The buildings were blown up in a practice exercise by the Royal Engineers, though the church was spared this fate and was more sensitively dismantled, its stone re-used on the reservoir’s draw-off tower that now stands at the point to where the original high water extended.

A 17th Century bridge remains intact crossing Mardale Beck but the water wasn’t quite low enough to walk on it this time – unless you braved the mud to walk around the edge and approach it from the far side. You can just see it in the background of the picture below:

Mardale ruins uncovered, September 2021

Stone walls that mark out fields and roads are still evident over 85 years later, along with piles of rubble where the buildings once stood. The stumps of cut-off trees can also be found where they would normally be under water.

Mardale ruins uncovered, September 2021

The rocky sides of the normally deep reservoir appear like bands around the sides and demonstrate just how low the water levels have dropped in a year where most people worked from home and holidayed in the UK, putting more pressure on the already depleted stocks.

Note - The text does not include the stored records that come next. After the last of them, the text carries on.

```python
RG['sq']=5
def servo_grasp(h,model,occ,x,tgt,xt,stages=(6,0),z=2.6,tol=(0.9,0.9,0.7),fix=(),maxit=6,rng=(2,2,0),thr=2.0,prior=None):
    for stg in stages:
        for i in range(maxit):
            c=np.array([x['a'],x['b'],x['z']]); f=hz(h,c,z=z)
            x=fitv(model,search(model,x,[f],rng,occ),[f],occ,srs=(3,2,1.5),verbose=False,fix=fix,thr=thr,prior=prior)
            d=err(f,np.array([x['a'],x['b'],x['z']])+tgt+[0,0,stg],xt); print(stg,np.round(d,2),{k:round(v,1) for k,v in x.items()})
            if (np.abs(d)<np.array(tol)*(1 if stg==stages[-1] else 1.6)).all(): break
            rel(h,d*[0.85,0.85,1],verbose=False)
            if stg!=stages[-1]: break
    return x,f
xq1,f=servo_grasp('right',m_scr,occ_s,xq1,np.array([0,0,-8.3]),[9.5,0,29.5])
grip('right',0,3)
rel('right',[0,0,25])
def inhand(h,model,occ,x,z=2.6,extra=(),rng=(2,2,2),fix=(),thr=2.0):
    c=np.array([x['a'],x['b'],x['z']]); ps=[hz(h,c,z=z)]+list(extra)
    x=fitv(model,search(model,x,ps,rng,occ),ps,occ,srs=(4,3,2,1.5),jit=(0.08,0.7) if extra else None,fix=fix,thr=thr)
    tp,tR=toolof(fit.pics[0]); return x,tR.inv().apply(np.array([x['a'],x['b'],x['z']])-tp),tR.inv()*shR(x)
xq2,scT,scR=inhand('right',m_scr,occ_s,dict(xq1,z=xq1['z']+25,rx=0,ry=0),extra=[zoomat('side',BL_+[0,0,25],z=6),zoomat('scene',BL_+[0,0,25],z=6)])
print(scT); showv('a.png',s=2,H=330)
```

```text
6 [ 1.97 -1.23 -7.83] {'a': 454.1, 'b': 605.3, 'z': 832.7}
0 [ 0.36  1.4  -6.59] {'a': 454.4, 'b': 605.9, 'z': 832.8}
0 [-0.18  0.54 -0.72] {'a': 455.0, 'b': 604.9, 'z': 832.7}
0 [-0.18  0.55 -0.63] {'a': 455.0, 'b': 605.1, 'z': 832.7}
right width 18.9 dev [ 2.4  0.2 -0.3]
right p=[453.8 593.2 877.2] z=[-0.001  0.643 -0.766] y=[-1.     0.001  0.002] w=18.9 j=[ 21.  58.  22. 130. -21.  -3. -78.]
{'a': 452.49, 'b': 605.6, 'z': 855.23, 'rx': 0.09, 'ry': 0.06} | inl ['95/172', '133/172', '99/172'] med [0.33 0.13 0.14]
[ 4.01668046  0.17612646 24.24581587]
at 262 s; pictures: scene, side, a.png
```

The current owner – United Utilities – estimates Haweswater to be at just 40% capacity, whereas normal September levels would be expected around the 70% mark.

Low water line, Mardale, September 2021

Remarkably given how wet it was on arrival, the rain held off for the whole hour or so I spent down there capturing the scenes that until recently I’d say were uncommon. But with more and more extreme weather ‘events’ you wonder how much more often this will be possible in the future – and indeed how long it will take to reach 100% capacity again.

Uncovered streets, Mardale, September 2021

Had it not been so windy I’d have flown the drone around but it didn’t even seem worth taking it out of the car in the dull and blustery conditions. I would also have liked to walk round to photograph the draw-off tower, but the sides of a reservoir aren’t the easiest things to navigate in wet conditions, especially when there’s a good mile or so each way to do it. That aside though I left quite happy with the overcast and moody atmospheric shots I’d captured of this drowned world, rather different to the normal kind of abandoned places I frequent.

I wonder when next we will get the chance to walk these streets…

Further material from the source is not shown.